We’re kicking off this road trip by getting in touch with New Zealand’s beautiful natural features! After picking up your rental car from our Nelson branch, conveniently located in Nelson’s airport terminal, it’s time to hit the road and explore what Nelson and Abel Tasman National Park have to offer.

While you could absolutely spend a whole week exploring the park, we’ve managed to cut it down to one day of activities so you can keep on heading down south on time.

Abel Tasman National Park (60km, 59 mins)

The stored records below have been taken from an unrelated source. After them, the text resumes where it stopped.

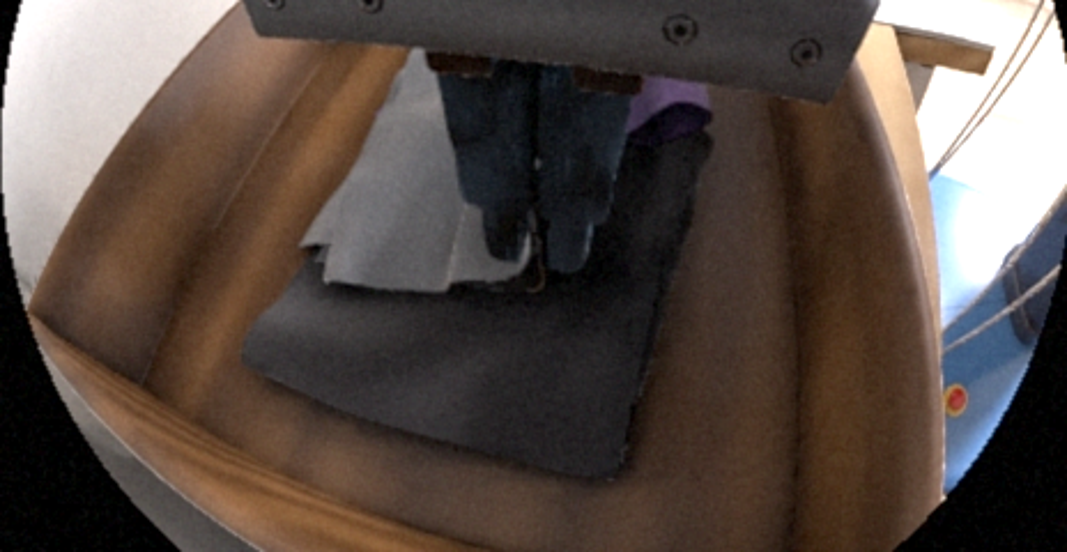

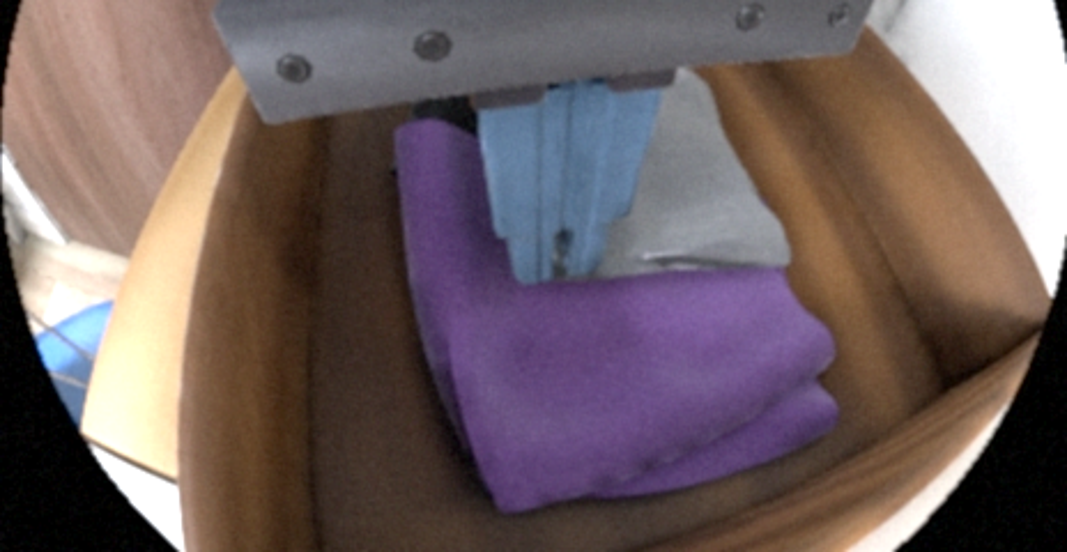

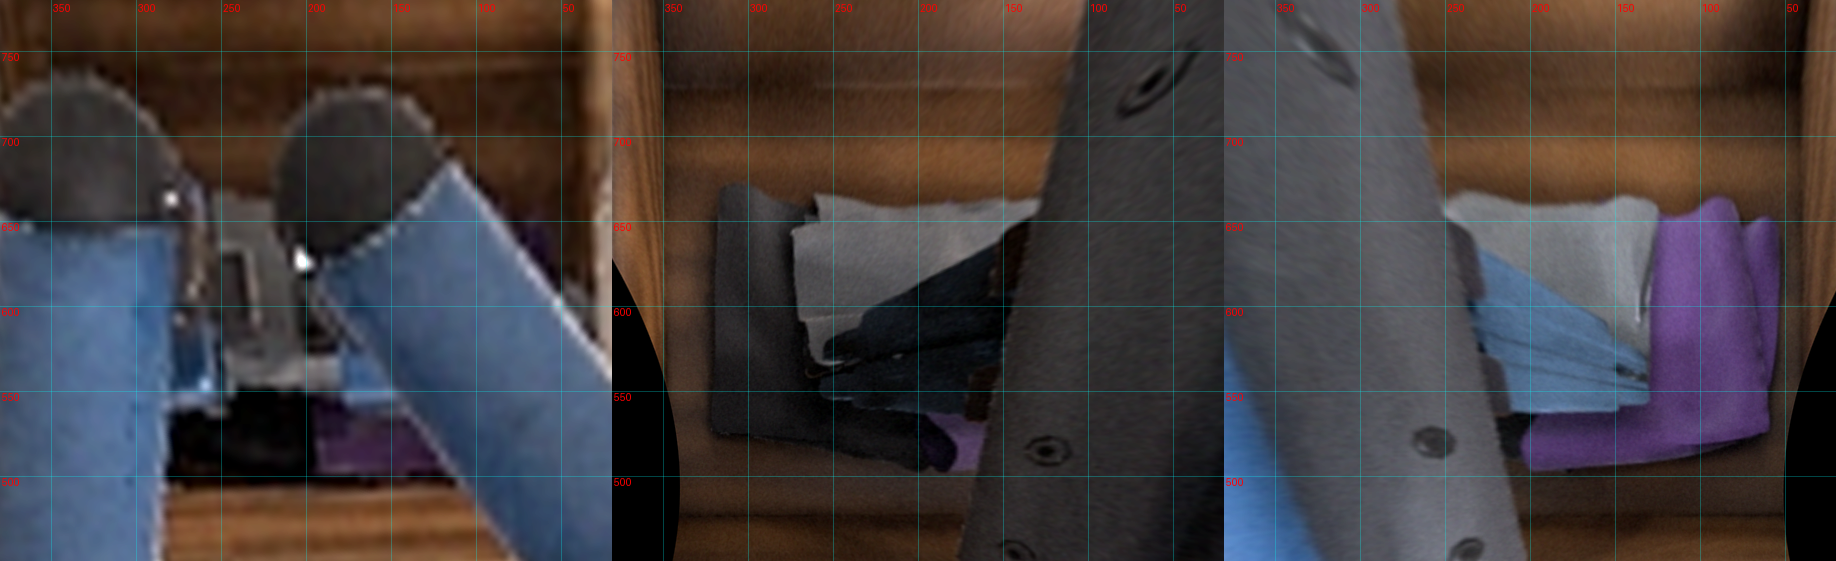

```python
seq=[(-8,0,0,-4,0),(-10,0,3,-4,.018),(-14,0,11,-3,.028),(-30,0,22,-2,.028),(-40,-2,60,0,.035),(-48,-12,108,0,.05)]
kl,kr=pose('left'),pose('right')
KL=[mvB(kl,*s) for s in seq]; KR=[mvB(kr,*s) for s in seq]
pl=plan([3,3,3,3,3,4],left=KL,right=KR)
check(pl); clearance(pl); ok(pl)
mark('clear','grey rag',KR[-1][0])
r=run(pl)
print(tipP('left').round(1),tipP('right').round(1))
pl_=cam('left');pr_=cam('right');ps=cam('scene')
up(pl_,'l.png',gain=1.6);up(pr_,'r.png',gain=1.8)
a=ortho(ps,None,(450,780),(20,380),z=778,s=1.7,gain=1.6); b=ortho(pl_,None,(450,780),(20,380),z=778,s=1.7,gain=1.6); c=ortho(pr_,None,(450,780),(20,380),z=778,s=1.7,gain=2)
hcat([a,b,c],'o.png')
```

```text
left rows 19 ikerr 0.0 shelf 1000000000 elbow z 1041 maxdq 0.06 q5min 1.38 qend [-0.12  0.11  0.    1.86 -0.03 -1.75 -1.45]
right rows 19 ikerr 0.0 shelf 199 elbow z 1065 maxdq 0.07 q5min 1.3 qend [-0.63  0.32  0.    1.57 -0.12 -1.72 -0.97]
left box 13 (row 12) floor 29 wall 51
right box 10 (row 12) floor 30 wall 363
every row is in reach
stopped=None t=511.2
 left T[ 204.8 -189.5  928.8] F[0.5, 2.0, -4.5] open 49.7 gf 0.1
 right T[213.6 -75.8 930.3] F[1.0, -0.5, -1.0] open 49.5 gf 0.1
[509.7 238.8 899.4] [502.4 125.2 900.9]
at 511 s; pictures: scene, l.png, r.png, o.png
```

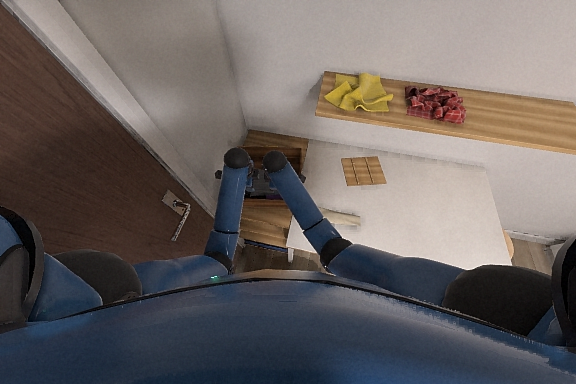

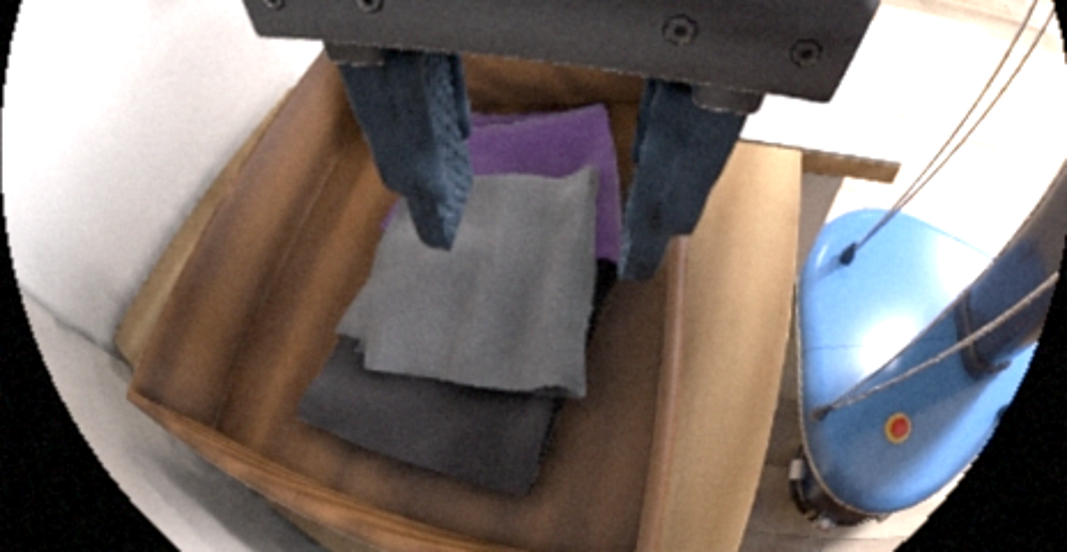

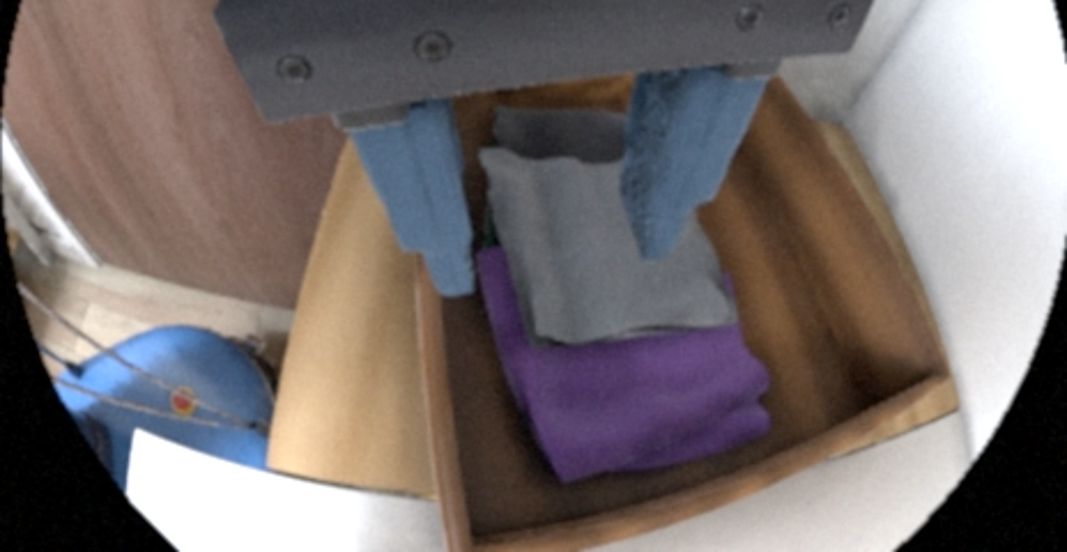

Split Apple Rock-Kaiteriteri Kayak-Nelson

The roads are windy leading to the National Park, so make sure you allow enough time to drive the relatively short distance from Nelson of 60 kms. Like we said, there are so many activities to choose from, so it really is up to you how you plan your day. However, we’ve created a list of our favourite activities to help you choose:

  • Cruise and water taxi – if you’re after a fairly relaxed, laid-back day, there is no better way to see the park than on a cruise, or in a water taxi. There’s nothing like gazing out across crystal-clear waters, and you might even catch a glimpse of the creatures down below the surface.
  • Sea kayak – if you’re feeling a bit more energetic and looking for a physical challenge, we highly recommend hiring a sea kayak for the day and heading out into the park. You’ll be amazed at what you can see over the side of the kayak, especially if you take the time to peer down into the depths of the sea. Once you’ve had your fill of the Abel Tasman, get your fill of lunch on a secluded beach of your choice.
  • Cruise and walk – the best of both worlds if you want to get out on the water as well as walk through this beautiful national park. Take a cruise but then jump off once you get deep into the park. That way you can follow the route back to get a look at the rugged coastline.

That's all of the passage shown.